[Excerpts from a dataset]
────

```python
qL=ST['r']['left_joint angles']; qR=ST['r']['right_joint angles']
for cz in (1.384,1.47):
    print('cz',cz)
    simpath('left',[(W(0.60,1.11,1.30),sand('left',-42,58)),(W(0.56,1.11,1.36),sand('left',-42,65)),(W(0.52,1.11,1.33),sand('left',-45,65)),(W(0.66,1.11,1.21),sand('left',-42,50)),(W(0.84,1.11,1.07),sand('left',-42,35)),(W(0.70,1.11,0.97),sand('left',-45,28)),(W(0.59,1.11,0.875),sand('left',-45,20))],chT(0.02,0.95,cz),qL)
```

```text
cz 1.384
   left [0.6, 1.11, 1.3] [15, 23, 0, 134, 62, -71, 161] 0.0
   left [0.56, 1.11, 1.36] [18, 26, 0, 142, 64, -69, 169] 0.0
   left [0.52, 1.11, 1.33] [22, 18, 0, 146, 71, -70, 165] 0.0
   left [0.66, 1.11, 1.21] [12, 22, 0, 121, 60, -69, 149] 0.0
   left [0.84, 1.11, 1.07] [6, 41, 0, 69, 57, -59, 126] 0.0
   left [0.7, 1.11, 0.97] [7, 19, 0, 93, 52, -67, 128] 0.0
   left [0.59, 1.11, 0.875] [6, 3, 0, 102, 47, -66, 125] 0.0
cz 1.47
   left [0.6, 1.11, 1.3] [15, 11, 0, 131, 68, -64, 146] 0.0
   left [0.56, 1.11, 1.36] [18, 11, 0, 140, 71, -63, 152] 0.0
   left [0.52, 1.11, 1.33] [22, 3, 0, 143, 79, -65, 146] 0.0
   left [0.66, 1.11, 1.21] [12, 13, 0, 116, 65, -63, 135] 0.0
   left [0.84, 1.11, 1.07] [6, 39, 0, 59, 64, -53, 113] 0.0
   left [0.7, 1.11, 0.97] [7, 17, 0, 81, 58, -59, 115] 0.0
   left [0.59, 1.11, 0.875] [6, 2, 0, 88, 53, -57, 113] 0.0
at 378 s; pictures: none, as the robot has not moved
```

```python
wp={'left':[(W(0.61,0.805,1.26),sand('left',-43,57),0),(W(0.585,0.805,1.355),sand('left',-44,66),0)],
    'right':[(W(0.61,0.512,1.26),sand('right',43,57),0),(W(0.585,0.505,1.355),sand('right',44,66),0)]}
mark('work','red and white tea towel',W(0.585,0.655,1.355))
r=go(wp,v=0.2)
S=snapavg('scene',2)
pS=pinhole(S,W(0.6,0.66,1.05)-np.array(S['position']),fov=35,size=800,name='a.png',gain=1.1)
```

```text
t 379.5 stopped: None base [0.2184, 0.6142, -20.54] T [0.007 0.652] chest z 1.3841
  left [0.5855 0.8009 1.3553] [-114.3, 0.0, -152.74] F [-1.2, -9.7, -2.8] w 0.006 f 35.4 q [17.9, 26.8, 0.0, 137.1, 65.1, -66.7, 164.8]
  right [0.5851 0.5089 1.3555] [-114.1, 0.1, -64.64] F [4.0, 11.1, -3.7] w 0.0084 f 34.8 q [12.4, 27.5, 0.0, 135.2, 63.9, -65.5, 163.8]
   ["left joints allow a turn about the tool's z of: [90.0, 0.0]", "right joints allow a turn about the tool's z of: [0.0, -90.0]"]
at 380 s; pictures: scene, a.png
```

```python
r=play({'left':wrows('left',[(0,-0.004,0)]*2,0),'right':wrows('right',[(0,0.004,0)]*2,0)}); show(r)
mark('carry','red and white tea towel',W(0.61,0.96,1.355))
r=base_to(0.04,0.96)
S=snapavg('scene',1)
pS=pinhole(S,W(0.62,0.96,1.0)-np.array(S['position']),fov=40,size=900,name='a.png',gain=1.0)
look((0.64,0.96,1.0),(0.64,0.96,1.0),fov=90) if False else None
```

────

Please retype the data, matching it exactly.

```python
qL=ST['r']['left_joint angles']; qR=ST['r']['right_joint angles']
for cz in (1.384,1.47):
    print('cz',cz)
    simpath('left',[(W(0.60,1.11,1.30),sand('left',-42,58)),(W(0.56,1.11,1.36),sand('left',-42,65)),(W(0.52,1.11,1.33),sand('left',-45,65)),(W(0.66,1.11,1.21),sand('left',-42,50)),(W(0.84,1.11,1.07),sand('left',-42,35)),(W(0.70,1.11,0.97),sand('left',-45,28)),(W(0.59,1.11,0.875),sand('left',-45,20))],chT(0.02,0.95,cz),qL)
```

```text
cz 1.384
   left [0.6, 1.11, 1.3] [15, 23, 0, 134, 62, -71, 161] 0.0
   left [0.56, 1.11, 1.36] [18, 26, 0, 142, 64, -69, 169] 0.0
   left [0.52, 1.11, 1.33] [22, 18, 0, 146, 71, -70, 165] 0.0
   left [0.66, 1.11, 1.21] [12, 22, 0, 121, 60, -69, 149] 0.0
   left [0.84, 1.11, 1.07] [6, 41, 0, 69, 57, -59, 126] 0.0
   left [0.7, 1.11, 0.97] [7, 19, 0, 93, 52, -67, 128] 0.0
   left [0.59, 1.11, 0.875] [6, 3, 0, 102, 47, -66, 125] 0.0
cz 1.47
   left [0.6, 1.11, 1.3] [15, 11, 0, 131, 68, -64, 146] 0.0
   left [0.56, 1.11, 1.36] [18, 11, 0, 140, 71, -63, 152] 0.0
   left [0.52, 1.11, 1.33] [22, 3, 0, 143, 79, -65, 146] 0.0
   left [0.66, 1.11, 1.21] [12, 13, 0, 116, 65, -63, 135] 0.0
   left [0.84, 1.11, 1.07] [6, 39, 0, 59, 64, -53, 113] 0.0
   left [0.7, 1.11, 0.97] [7, 17, 0, 81, 58, -59, 115] 0.0
   left [0.59, 1.11, 0.875] [6, 2, 0, 88, 53, -57, 113] 0.0
at 378 s; pictures: none, as the robot has not moved
```

```python
wp={'left':[(W(0.61,0.805,1.26),sand('left',-43,57),0),(W(0.585,0.805,1.355),sand('left',-44,66),0)],
    'right':[(W(0.61,0.512,1.26),sand('right',43,57),0),(W(0.585,0.505,1.355),sand('right',44,66),0)]}
mark('work','red and white tea towel',W(0.585,0.655,1.355))
r=go(wp,v=0.2)
S=snapavg('scene',2)
pS=pinhole(S,W(0.6,0.66,1.05)-np.array(S['position']),fov=35,size=800,name='a.png',gain=1.1)
```

```text
t 379.5 stopped: None base [0.2184, 0.6142, -20.54] T [0.007 0.652] chest z 1.3841
  left [0.5855 0.8009 1.3553] [-114.3, 0.0, -152.74] F [-1.2, -9.7, -2.8] w 0.006 f 35.4 q [17.9, 26.8, 0.0, 137.1, 65.1, -66.7, 164.8]
  right [0.5851 0.5089 1.3555] [-114.1, 0.1, -64.64] F [4.0, 11.1, -3.7] w 0.0084 f 34.8 q [12.4, 27.5, 0.0, 135.2, 63.9, -65.5, 163.8]
   ["left joints allow a turn about the tool's z of: [90.0, 0.0]", "right joints allow a turn about the tool's z of: [0.0, -90.0]"]
at 380 s; pictures: scene, a.png
```

```python
r=play({'left':wrows('left',[(0,-0.004,0)]*2,0),'right':wrows('right',[(0,0.004,0)]*2,0)}); show(r)
mark('carry','red and white tea towel',W(0.61,0.96,1.355))
r=base_to(0.04,0.96)
S=snapavg('scene',1)
pS=pinhole(S,W(0.62,0.96,1.0)-np.array(S['position']),fov=40,size=900,name='a.png',gain=1.0)
look((0.64,0.96,1.0),(0.64,0.96,1.0),fov=90) if False else None
```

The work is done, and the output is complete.